Hier möchte ich Ihnen die gesetzliche Lage bezüglich der Ausübung der Tätigkeit als Hundetrainer näher bringen.

Im Tierschutzgesetz steht geschrieben:

"(......) Wer, gewerbsmäßig, außer in den Fällen der Nummer 1, für Dritte Hunde ausbilden oder die Ausbildung der Hunde durch den Tierhalter anleiten will, bedarf der Erlaubnis der zuständigen Behörde.(...)"

Nun, was heißt das im Klartext? Wir Hundetrainer müssen uns durch das zuständige Veterinäramt die Erlaubnis einholen unseren Job weiter ausüben zu dürfen. Somit muss ein Antrag auf Erlaubnis gestellt werden.

Es gibt jedoch lt. Schreiben des Ministeriums nur wenige Abschlüsse die das Veterinäramt anerkennen MUSS! Hierzu gehören ein Abschluss durch die IHK sowie die Zertifizierung durch die Tierärztekammer.

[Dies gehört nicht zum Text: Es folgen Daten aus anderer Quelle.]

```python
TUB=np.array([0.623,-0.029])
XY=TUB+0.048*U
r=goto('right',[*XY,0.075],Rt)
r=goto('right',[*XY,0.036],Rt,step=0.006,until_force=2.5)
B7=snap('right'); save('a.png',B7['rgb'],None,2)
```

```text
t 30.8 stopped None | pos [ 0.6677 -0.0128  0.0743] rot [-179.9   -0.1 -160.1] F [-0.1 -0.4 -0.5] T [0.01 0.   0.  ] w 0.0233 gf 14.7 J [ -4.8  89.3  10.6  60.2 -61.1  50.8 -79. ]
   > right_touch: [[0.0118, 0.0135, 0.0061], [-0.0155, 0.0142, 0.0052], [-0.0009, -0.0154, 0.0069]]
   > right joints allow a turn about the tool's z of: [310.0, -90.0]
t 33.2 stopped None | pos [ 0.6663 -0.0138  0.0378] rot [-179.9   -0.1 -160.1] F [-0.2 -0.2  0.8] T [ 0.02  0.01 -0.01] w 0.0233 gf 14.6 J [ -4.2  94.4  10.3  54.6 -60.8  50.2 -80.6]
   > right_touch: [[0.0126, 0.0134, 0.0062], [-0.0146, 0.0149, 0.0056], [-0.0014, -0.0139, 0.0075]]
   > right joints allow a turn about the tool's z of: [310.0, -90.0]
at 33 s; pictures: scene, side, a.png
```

Wer das nicht vorweisen kann, wird entweder durch das Veterinäramt geprüft oder bekommt auf Grund eines anderen Nachweises auch prüfungsfrei eine Erlaubnis. Somit ist derzeit nicht gewährleistet, dass wirklich jeder Trainer eine Prüfung ablegen muss. (Das Veterinäramt LANDKREIS Hof jedoch besteht auf deren Prüfung, wenn man keine Zertifizierung oder IHK Abschluss einreichen kann)

Weiterhin gilt dieses Gesetz leider auch nicht für Vereine! Hier können die Trainer ohne Prüfung arbeiten, da dies nicht als gewerbsmäßig gilt!

 


 

Warum es mir am Herzen lag diese Zertifizierung abzulegen?

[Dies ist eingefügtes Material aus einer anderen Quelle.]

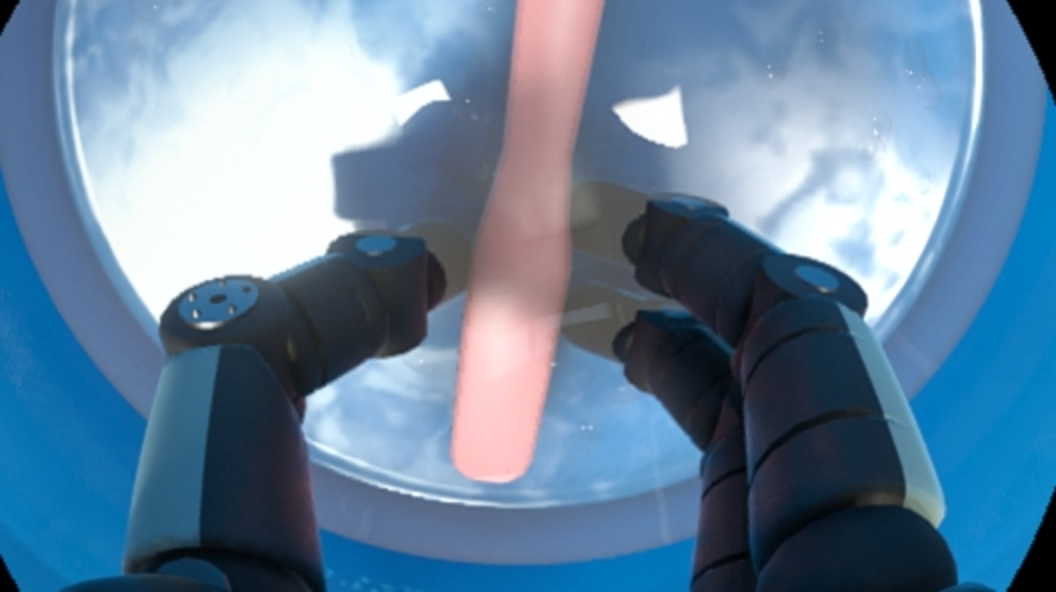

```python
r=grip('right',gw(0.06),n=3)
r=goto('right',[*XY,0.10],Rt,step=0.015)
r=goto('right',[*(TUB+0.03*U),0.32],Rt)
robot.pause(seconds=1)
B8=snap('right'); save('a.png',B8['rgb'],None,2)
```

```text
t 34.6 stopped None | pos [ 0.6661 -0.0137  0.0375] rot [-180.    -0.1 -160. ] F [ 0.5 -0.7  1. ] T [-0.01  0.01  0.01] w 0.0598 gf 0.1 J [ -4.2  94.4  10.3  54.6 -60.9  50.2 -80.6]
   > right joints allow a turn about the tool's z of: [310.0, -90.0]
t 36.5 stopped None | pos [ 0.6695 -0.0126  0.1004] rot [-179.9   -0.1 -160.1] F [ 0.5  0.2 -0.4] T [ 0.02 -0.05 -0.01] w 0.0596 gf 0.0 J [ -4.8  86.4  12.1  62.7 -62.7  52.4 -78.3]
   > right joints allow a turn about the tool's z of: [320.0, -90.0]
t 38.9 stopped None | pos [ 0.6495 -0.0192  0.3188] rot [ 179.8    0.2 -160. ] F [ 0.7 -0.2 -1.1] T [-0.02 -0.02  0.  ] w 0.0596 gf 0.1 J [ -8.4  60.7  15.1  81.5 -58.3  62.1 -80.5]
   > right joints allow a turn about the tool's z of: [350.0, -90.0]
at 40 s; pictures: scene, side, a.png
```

Ganz einfach, da dies zusammen mit dem IHK Abschluss der derzeit am höchsten anerkannte Hundetrainerabschluss ist, war mein Ehrgeiz der Antrieb diesen auch zu schaffen! Weiterhin kann ich hier meinen Kunden auch nachweislich mein Wissen und Können auf Grund meines Zertifikates vorweisen und so können die Kunden sicher sein, dass hier entsprechende Kompetenz vorhanden ist!

Zudem eröffnen sich durch die Zertifizierung weitere Möglichkeiten.

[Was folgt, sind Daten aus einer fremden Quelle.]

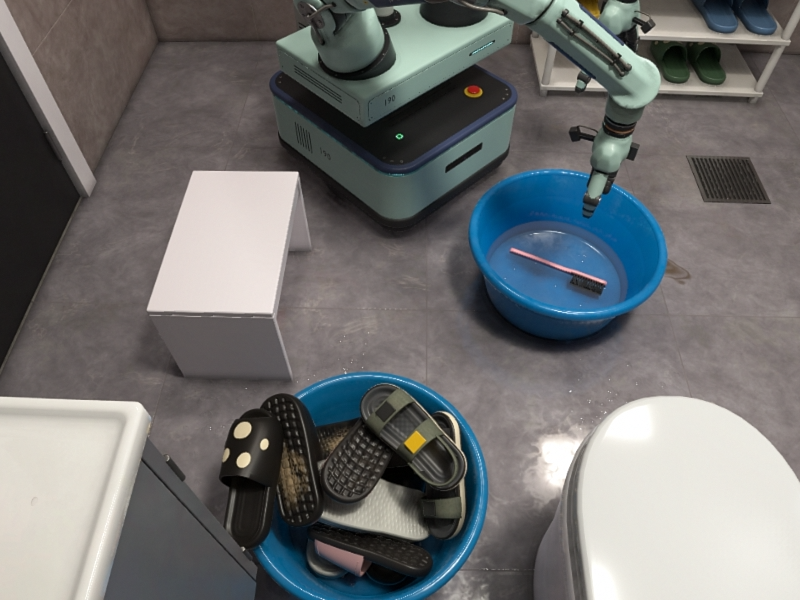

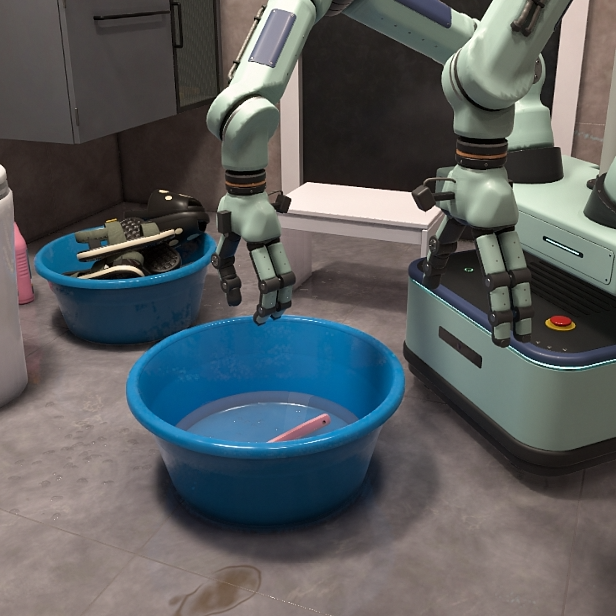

Zum Beispiel bin ich nun berechtigt den sogenannten Hundeführerschein (D.O.Q-Test 2.0) wie er in Niedersachsen z.B. bereits Pflicht für Hundebesitzer ist, durchzuführen und abzunehmen.

 


 

Zu meiner Prüfung:

Diese fand am 02.09.2015 in Schleswig Holstein statt.

Sie besteht aus 3 Abschnitten, schriftlich am PC, praktisch mit einem unbekannten Hund sowie mündlich in Form eines Fachgespräches.

Der schriftliche Teil fand bei Herrn Dr. Piturru in seiner Praxis statt. Herr Dr. Piturru trägt weiterhin den Titel "Fachtierarzt für Verhaltenskunde, Tierschutzkunde und Verhaltenstherapie" . (Bekannt ist er unter anderem durch seine Bücher wie "Lassie, Rex und Co klären auf)

Nach bestandener Prüfung wird man erst zum restlichen Teil zugelassen. Dieser fand auf dem Gelände der Hundeschule Hundeleben von Herrn Michael Grewe statt.

Ich hatte, zu meiner eigenen Freude, einen ausgesprochen seltenen Hund in meinem Praxistest. Mir wurde ein Louisiana Catahoula Leopard Dog, Rüde, intakt und wunderschön vorgeführt.(Für alle Interessierten:  https://de.wikipedia.org/wiki/Louisiana_Catahoula_Leopard_Dog )

 

Nach bestandenem Praxistest, wurde ich ins Fachgespräch gerufen. Meine Prüfer waren hier Frau Dorit Urd Feddersen-Petersen, eine bekannte, erfolgreiche Ethologin und Fachtierärztin für Verhaltenskunde mit Zusatzbezeichnung Tierschutzkunde, sowie wieder Herr Dr. Piturru. Dieses Fachgespräch war nicht einfach aber ich war gut vorbereitet und so freute ich mich im Anschluss ganz besonders als Frau Dorit Feddersen-Petersen zu mir sagte: "Das war ein tolles Gespräch, es hat mir großen Spaß mit Dir gemacht!"

Besser hätte es für mich nicht laufen können und ich möchte mich an dieser Stelle bei allen bedanken die mich auf dem Weg zu diesem Erfolg unterstützt und begleitet haben!